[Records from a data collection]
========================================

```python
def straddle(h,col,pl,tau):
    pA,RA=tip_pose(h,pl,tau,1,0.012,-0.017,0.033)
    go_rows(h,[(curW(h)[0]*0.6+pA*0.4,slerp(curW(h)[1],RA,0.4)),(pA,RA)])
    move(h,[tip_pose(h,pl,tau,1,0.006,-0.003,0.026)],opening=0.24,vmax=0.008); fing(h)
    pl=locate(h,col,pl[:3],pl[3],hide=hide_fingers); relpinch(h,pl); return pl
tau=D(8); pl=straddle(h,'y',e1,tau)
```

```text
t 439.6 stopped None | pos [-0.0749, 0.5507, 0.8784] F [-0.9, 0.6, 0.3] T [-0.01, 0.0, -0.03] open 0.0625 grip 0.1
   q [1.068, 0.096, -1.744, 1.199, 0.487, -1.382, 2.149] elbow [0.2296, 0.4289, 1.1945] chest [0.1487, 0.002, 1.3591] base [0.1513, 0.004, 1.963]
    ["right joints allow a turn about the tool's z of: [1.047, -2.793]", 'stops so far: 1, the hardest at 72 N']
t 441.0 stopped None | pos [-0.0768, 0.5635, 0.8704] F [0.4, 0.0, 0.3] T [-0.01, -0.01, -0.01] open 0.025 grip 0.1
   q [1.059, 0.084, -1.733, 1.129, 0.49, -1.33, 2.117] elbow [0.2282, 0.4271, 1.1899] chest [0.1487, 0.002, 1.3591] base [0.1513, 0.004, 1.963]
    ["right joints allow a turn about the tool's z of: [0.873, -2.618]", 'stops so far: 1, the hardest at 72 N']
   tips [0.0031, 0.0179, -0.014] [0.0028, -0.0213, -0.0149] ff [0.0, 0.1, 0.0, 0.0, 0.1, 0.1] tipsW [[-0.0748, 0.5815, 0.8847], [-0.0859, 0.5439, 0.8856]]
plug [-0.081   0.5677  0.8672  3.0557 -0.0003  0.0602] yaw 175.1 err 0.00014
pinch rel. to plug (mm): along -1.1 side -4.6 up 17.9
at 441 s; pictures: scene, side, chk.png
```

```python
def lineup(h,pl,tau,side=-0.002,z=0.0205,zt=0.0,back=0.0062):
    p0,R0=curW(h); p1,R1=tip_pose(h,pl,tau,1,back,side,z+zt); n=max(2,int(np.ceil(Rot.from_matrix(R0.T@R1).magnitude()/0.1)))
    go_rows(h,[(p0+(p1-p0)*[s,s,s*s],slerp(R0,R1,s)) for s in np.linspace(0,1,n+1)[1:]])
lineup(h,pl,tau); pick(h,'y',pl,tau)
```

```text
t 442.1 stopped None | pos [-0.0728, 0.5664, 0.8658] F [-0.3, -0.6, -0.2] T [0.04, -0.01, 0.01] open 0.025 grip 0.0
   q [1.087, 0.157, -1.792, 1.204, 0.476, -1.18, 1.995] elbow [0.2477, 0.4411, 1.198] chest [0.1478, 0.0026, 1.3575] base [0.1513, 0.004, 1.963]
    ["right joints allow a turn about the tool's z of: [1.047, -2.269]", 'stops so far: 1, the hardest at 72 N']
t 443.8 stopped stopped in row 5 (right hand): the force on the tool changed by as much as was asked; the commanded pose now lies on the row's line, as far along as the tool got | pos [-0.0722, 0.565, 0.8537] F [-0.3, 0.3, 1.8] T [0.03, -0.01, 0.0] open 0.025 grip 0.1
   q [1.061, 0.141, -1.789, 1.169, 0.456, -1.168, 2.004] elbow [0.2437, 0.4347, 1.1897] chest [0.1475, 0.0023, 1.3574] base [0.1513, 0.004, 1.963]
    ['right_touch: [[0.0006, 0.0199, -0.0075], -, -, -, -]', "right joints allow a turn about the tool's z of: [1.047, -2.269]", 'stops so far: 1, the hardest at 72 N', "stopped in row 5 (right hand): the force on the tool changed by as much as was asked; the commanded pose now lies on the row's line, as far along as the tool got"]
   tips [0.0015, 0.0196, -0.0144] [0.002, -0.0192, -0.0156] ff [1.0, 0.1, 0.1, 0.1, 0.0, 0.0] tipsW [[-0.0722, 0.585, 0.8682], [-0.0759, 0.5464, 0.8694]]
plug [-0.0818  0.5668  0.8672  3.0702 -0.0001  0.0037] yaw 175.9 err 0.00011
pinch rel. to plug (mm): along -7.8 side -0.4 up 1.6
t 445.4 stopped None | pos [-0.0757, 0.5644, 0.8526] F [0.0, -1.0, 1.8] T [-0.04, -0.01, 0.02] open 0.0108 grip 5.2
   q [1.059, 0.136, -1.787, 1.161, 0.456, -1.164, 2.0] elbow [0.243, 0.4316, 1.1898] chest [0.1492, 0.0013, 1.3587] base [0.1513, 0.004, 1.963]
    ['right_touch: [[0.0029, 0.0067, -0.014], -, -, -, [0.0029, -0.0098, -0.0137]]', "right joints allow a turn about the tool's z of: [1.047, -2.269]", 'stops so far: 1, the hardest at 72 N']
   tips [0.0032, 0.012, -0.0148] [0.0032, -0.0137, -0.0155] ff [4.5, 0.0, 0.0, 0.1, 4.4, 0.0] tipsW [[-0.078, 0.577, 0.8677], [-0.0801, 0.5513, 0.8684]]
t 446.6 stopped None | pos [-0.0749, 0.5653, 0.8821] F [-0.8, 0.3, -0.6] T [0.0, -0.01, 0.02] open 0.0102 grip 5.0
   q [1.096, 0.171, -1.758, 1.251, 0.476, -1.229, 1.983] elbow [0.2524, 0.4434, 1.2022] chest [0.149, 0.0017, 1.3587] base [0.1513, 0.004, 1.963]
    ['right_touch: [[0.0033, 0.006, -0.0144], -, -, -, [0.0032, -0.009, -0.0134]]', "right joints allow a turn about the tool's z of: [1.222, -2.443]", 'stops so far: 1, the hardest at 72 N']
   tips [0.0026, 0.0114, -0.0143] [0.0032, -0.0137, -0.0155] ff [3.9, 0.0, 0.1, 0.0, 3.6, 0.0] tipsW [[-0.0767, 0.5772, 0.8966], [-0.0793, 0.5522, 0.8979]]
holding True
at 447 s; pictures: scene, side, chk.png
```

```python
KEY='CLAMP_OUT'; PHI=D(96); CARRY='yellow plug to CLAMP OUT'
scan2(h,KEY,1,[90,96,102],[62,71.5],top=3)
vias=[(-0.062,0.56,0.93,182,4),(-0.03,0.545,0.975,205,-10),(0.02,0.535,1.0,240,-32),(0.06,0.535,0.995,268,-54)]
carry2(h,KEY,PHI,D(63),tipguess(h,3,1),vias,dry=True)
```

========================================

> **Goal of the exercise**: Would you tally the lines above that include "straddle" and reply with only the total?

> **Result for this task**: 2